What happened to Willa and Charles Bruce? ›
Willa and Charles Bruce did, indeed, fight — but to no avail. A court injunction forced the couple to sell their property to the city for $14,000 US, a fraction of the land's $70,000 US value at the time. The family — along with many other Black residents — left the area.Who are the descendants of Bruces beach? ›
With an arduous, legally complex process complete, the land will go back to the descendants of beach lodge owners Willa and Charles Bruce. After a 30-day closing period, the Bruces' great-grandsons, Marcus and Derrick Bruce, will own the 7,000 square-foot property, valued at $20 million.What will happen to Bruces beach now? ›
But this is a start, and it is the right thing to do.” The property will now enter escrow before officially transferring to the Bruce family. After it's transferred, the county has agreed to rent the property from the Bruces for $413,000 a year and will maintain its lifeguard facility there.How much is Bruces beach in California worth? ›
Willa and Charles Bruce bought the two lots of land for $1,225 in 1912. The beach is now worth an estimated $20m (£16.45m).How much land is Bruces beach? ›
Last September, California Governor Gavin Newsom fulfilled Ward's wish, by signing a law authorizing Los Angeles County to return the three-acre property to the Bruce family after nearly a century—a first in United States history.How many square feet is Bruces beach? ›
Located just north of downtown Manhattan Beach, the two parcels together span roughly 7,000 square feet.

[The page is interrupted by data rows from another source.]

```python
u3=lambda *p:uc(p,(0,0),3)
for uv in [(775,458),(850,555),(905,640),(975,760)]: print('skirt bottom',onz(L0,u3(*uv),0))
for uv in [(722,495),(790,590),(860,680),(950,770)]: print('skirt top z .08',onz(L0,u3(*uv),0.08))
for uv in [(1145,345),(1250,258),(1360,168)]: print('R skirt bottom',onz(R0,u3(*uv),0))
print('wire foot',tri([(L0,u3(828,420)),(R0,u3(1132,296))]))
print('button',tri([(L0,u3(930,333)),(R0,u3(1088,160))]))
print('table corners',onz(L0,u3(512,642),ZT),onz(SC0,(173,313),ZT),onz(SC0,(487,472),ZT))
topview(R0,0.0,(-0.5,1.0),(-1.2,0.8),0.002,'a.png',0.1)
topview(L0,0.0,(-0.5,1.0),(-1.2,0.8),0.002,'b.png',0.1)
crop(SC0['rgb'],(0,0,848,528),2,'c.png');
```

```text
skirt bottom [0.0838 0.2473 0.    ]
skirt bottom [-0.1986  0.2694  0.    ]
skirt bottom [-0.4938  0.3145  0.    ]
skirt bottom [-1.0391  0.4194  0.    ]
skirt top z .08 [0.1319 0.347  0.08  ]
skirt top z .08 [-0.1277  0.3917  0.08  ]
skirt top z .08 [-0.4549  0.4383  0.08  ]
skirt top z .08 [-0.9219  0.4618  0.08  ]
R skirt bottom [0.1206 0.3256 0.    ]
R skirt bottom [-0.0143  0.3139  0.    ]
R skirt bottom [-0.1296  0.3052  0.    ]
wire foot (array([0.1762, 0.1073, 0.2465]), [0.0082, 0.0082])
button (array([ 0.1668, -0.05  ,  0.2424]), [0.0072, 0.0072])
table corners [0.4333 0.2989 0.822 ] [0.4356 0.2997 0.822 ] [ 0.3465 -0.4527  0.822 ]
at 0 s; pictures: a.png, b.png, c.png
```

A clause within the agreement stipulates that Derrick and Marcus Bruce can sell their land to the county further down the line with the caveat that the sale cannot exceed $20 million.Who is Anthony Bruce? ›
Anthony Bruce is an investor in early- and mid-stage software companies, a senior management advisor on growth and technology, and an expert in Big Data. Mr. Bruce was CEO and a co-founder of Applied Predictive Technologies (APT) sold to Mastercard in May, 2015.How big is Bruces beach California? ›
On the three acres of open green, one can find many shade trees, benches, a basketball half-court. But that's not all there is to this popular ocean-side retreat. Those who visit Bruce's Beach may be surprised to learn that it is actually Manhattan Beach's oldest park site, and has a rich history.How much is the Bruce property worth? ›
"And we will never be able to make up for the injustice that was done to Willa and Charles Bruce a century ago. But this is a start." As part of the deal, the property, which is worth an estimated $20 million dollars, will be rented out to the county for $413,000 a year.Where is My land founder? ›
Thankfully, two determined Black women—Kavon Ward and Ashanti Martin—refused to wait any longer and instead took action. They co-founded “Where is My Land” (WIML) to help Black Americans across the country reclaim stolen land and secure restitution.
Where is my land kavon Ward? ›
Kavon is a reparative justice consultant and Co-founder of Where Is My Land, an organization focused on getting Black land back nationally. She is a former Congressional Black Caucus (CBC) fellow and public policy activist. Kavon holds a BA in Communications and a Masters of Public Administration.What happened to Willa and Charles Bruce? ›
Willa and Charles Bruce did, indeed, fight — but to no avail. A court injunction forced the couple to sell their property to the city for $14,000 US, a fraction of the land's $70,000 US value at the time. The family — along with many other Black residents — left the area.